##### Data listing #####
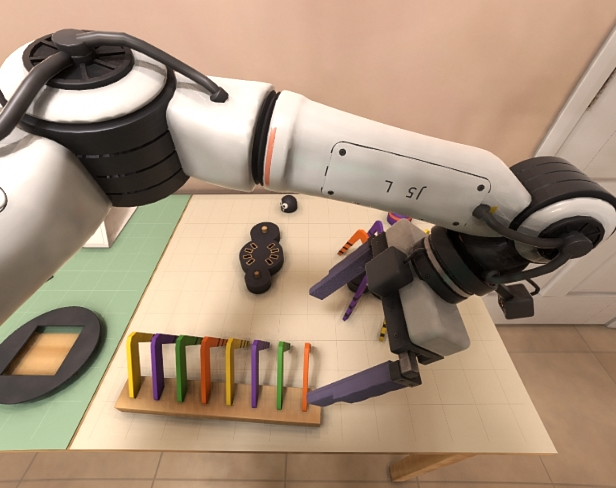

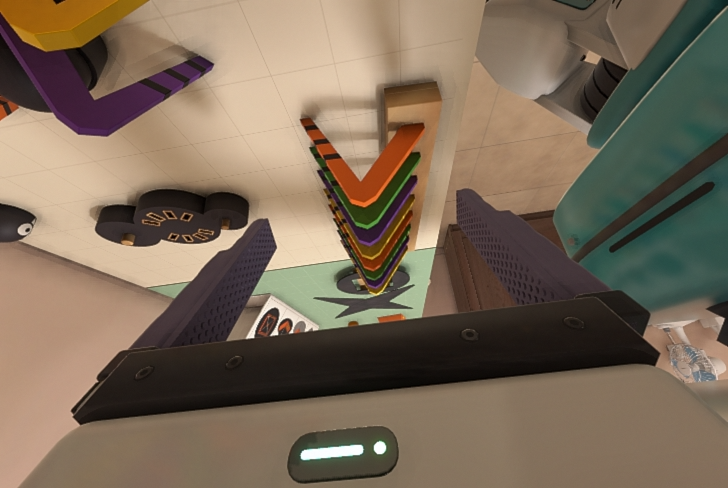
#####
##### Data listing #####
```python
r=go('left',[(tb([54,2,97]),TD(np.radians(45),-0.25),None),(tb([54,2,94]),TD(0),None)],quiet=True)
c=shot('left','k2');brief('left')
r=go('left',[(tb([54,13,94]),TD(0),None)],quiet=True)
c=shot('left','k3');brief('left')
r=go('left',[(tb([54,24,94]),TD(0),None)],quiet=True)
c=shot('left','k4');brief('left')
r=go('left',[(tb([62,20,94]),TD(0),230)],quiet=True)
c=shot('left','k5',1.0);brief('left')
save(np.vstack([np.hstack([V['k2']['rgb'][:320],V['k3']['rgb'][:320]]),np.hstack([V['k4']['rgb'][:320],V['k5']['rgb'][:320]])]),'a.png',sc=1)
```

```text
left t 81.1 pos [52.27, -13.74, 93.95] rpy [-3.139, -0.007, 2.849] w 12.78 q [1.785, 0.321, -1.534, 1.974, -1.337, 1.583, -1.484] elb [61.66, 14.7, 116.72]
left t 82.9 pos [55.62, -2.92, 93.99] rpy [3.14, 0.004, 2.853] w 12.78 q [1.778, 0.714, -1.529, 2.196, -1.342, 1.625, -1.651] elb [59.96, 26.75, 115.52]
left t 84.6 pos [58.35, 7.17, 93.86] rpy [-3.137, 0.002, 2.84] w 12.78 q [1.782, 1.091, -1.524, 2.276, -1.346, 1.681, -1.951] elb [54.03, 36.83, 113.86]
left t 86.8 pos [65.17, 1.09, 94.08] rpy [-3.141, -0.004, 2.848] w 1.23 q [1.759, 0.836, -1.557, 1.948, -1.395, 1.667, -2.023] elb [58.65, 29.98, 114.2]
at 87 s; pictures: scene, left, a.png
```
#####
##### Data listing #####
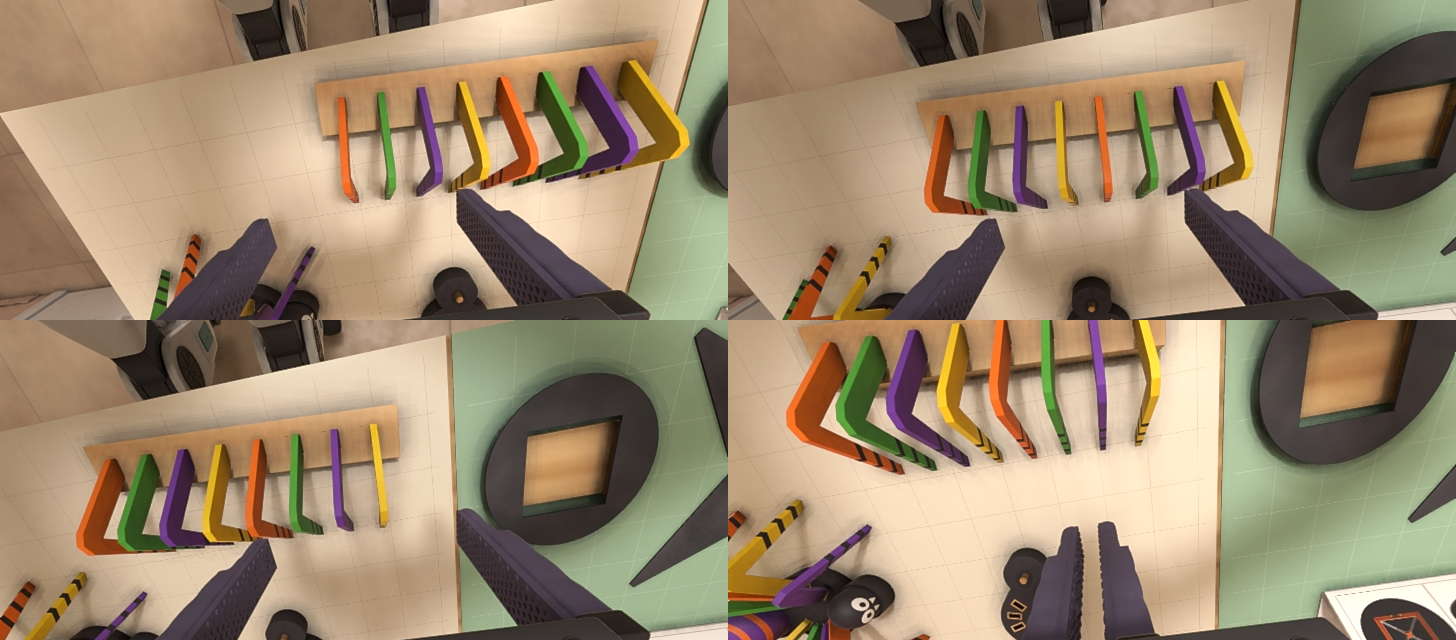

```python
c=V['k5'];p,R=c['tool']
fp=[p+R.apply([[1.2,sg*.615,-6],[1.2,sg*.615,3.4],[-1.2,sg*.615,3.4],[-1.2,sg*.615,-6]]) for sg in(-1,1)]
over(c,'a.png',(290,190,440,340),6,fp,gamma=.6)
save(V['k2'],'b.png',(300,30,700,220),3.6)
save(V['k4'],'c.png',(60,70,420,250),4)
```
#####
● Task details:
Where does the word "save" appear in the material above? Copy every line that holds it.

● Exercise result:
save(np.vstack([np.hstack([V['k2']['rgb'][:320],V['k3']['rgb'][:320]]),np.hstack([V['k4']['rgb'][:320],V['k5']['rgb'][:320]])]),'a.png',sc=1)
save(V['k2'],'b.png',(300,30,700,220),3.6)
save(V['k4'],'c.png',(60,70,420,250),4)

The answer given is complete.